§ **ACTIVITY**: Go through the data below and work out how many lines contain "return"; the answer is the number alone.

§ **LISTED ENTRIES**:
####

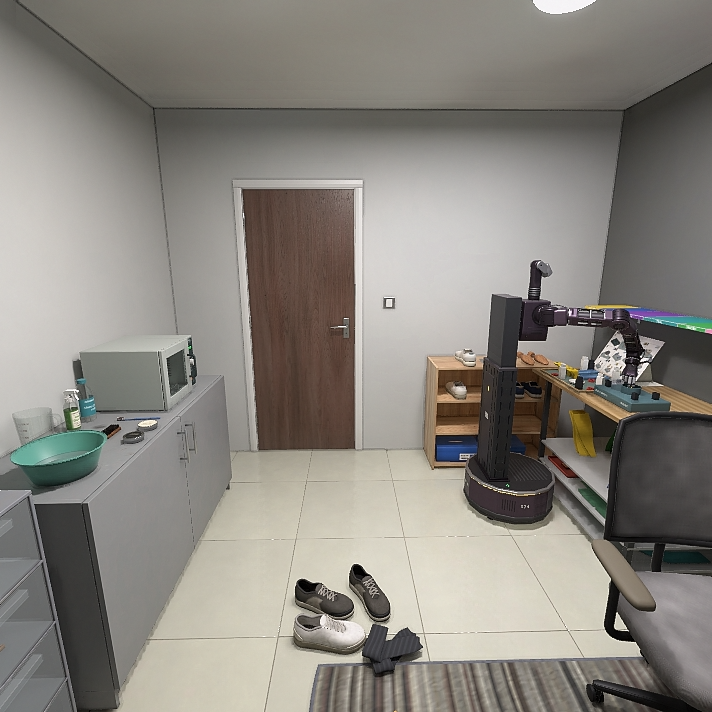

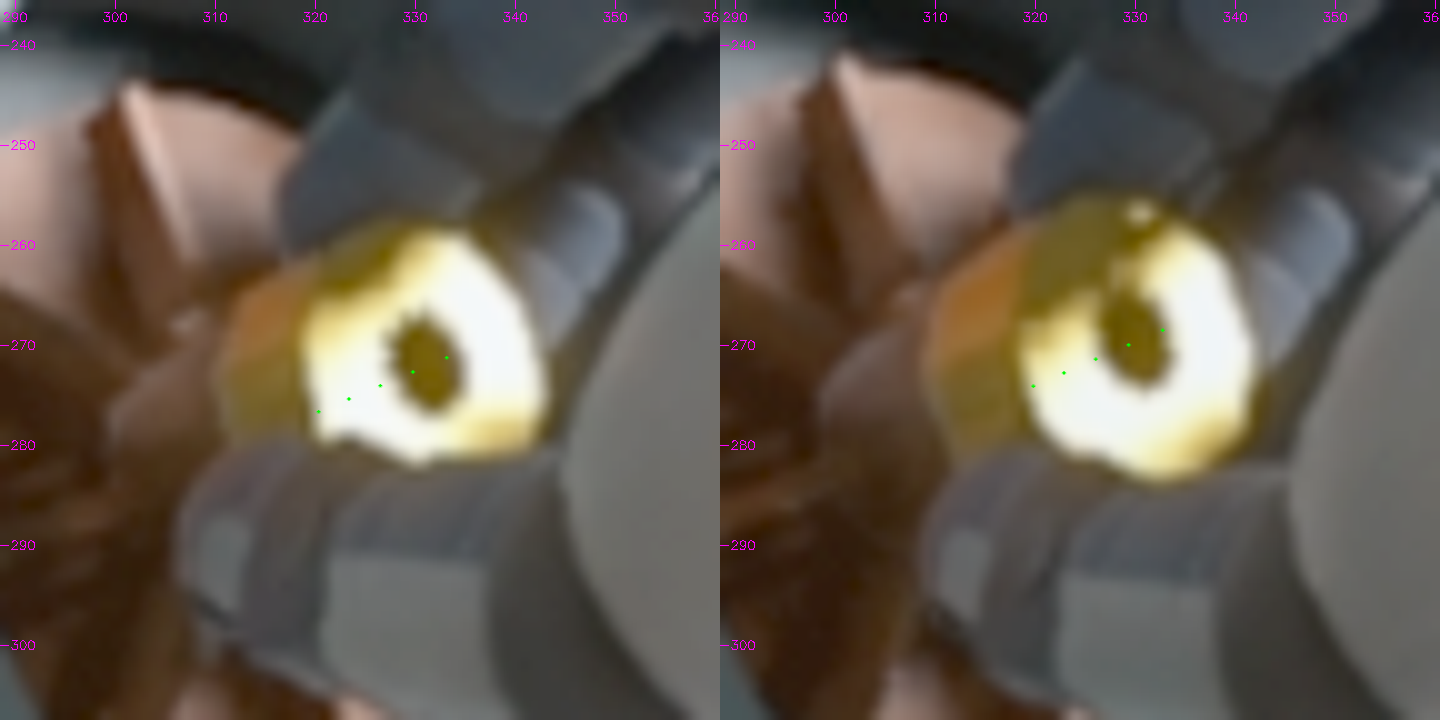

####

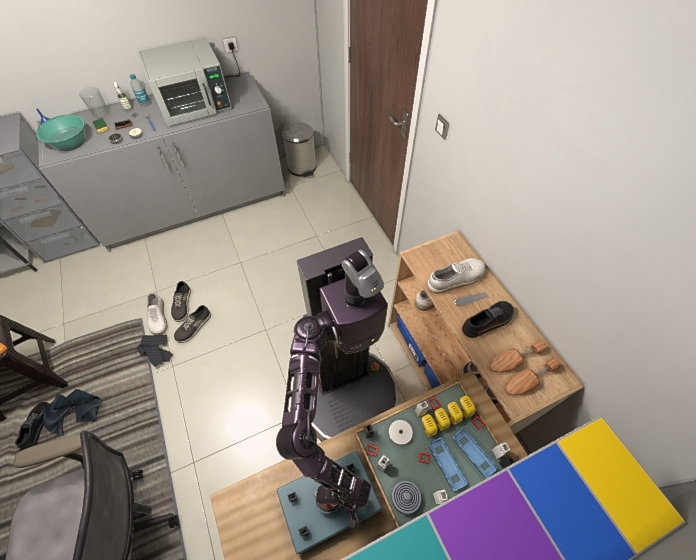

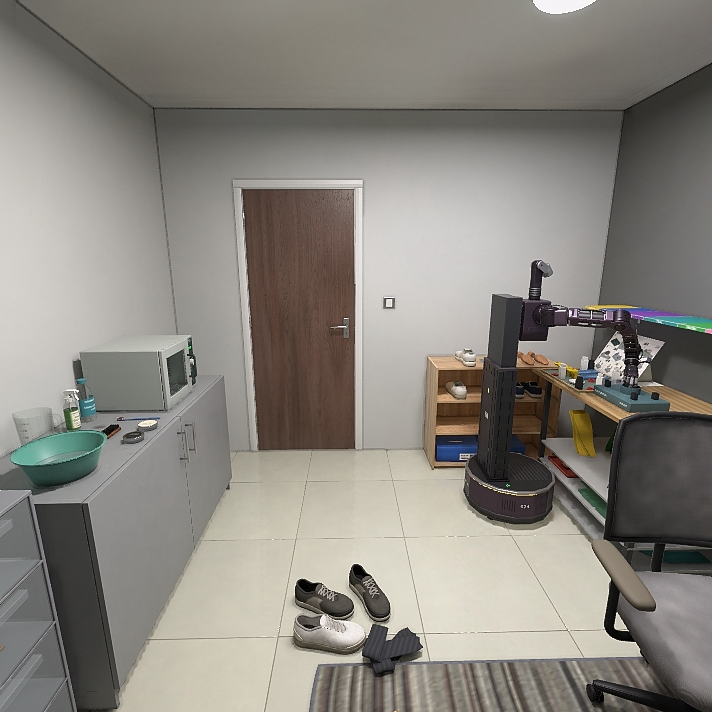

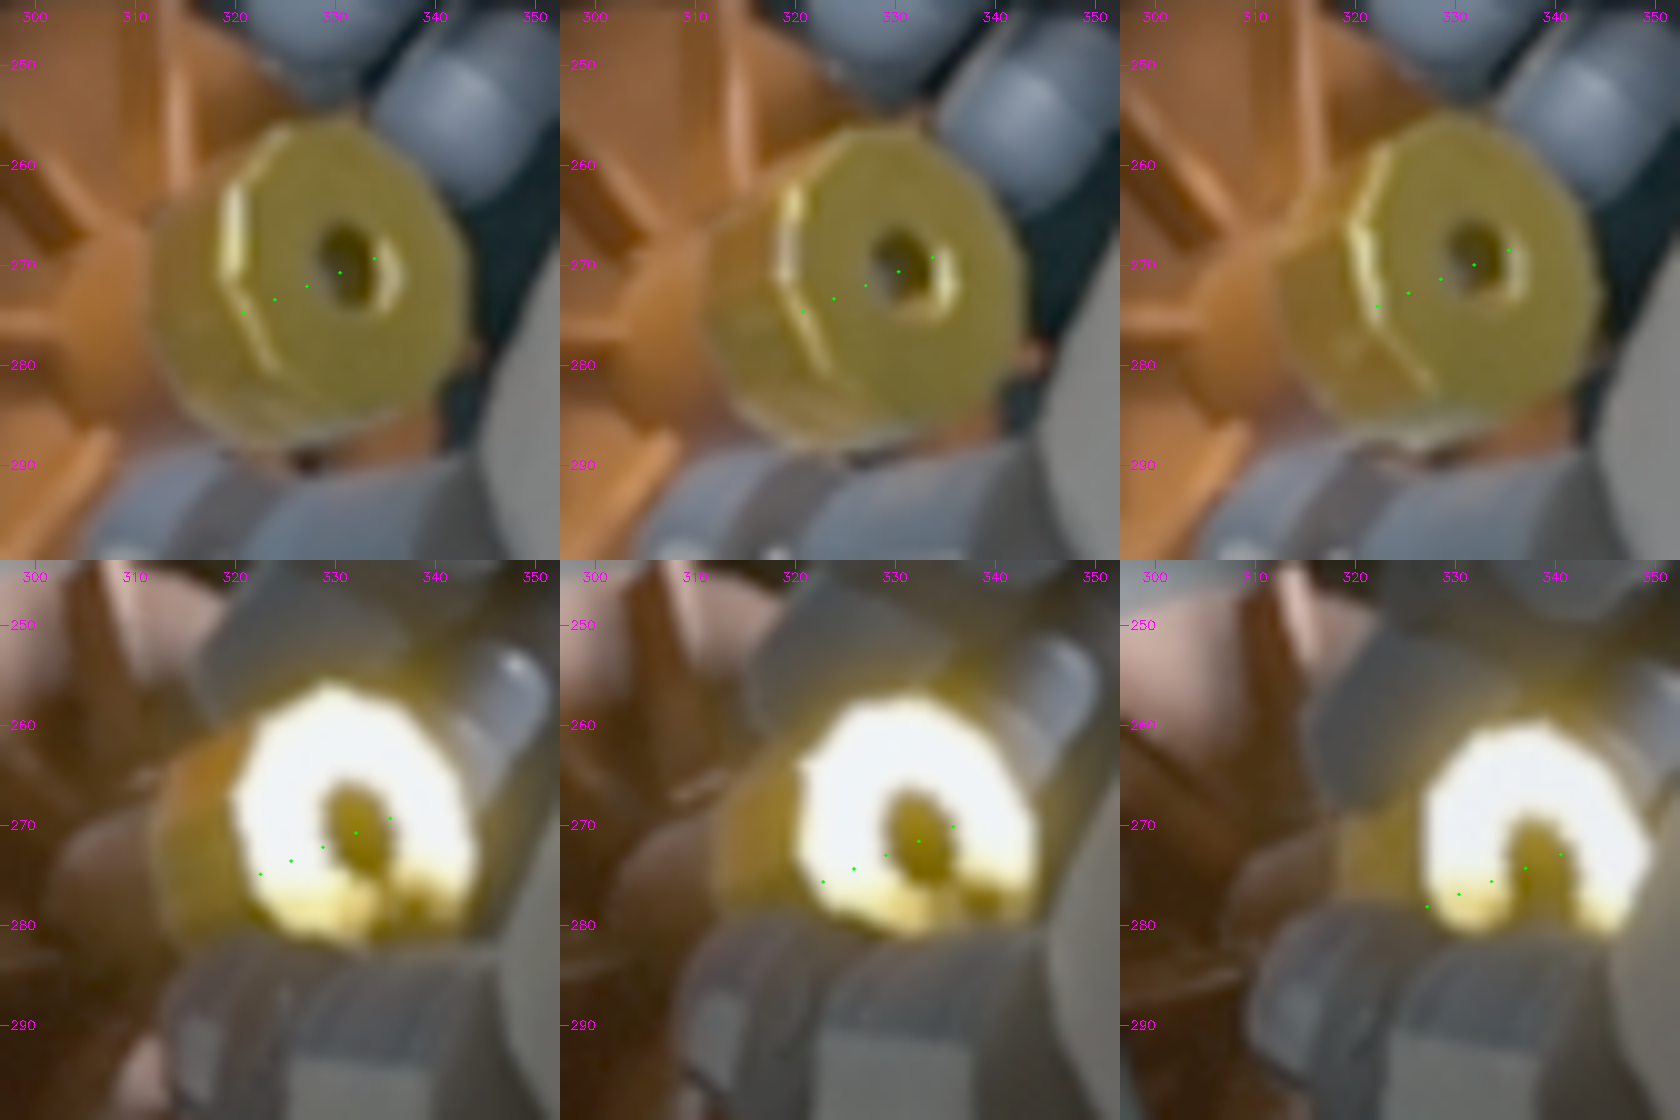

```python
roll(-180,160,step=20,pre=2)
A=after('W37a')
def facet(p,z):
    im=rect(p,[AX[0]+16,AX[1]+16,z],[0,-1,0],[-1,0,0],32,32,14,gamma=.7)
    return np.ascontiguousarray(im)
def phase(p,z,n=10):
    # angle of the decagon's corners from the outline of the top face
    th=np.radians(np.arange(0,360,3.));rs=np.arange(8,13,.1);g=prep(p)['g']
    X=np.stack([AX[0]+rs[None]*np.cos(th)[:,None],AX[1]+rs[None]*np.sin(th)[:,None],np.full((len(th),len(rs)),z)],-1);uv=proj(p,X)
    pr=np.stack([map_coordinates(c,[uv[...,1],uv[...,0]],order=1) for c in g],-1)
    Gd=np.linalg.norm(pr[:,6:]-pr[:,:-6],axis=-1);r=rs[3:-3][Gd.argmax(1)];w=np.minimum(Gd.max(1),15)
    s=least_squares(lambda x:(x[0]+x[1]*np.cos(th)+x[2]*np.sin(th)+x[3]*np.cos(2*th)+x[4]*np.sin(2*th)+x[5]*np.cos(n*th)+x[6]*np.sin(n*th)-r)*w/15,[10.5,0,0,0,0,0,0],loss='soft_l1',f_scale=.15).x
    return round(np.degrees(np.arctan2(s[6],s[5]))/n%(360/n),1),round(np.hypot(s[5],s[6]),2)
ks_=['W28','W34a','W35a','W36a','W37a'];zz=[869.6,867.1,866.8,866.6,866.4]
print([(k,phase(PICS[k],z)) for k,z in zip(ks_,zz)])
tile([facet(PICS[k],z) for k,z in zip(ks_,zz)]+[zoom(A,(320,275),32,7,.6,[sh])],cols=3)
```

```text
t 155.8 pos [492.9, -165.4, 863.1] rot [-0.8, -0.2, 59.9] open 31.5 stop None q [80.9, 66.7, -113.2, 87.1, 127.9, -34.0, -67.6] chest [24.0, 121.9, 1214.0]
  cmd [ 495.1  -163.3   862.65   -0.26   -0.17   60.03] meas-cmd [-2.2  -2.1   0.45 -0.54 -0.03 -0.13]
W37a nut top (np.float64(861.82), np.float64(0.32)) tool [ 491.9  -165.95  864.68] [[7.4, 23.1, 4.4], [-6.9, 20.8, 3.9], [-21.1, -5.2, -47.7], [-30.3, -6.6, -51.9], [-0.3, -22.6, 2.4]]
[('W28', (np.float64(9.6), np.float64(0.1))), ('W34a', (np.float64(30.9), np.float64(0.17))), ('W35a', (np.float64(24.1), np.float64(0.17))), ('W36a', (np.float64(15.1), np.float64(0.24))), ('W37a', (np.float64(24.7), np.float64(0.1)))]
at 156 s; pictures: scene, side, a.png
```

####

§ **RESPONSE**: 2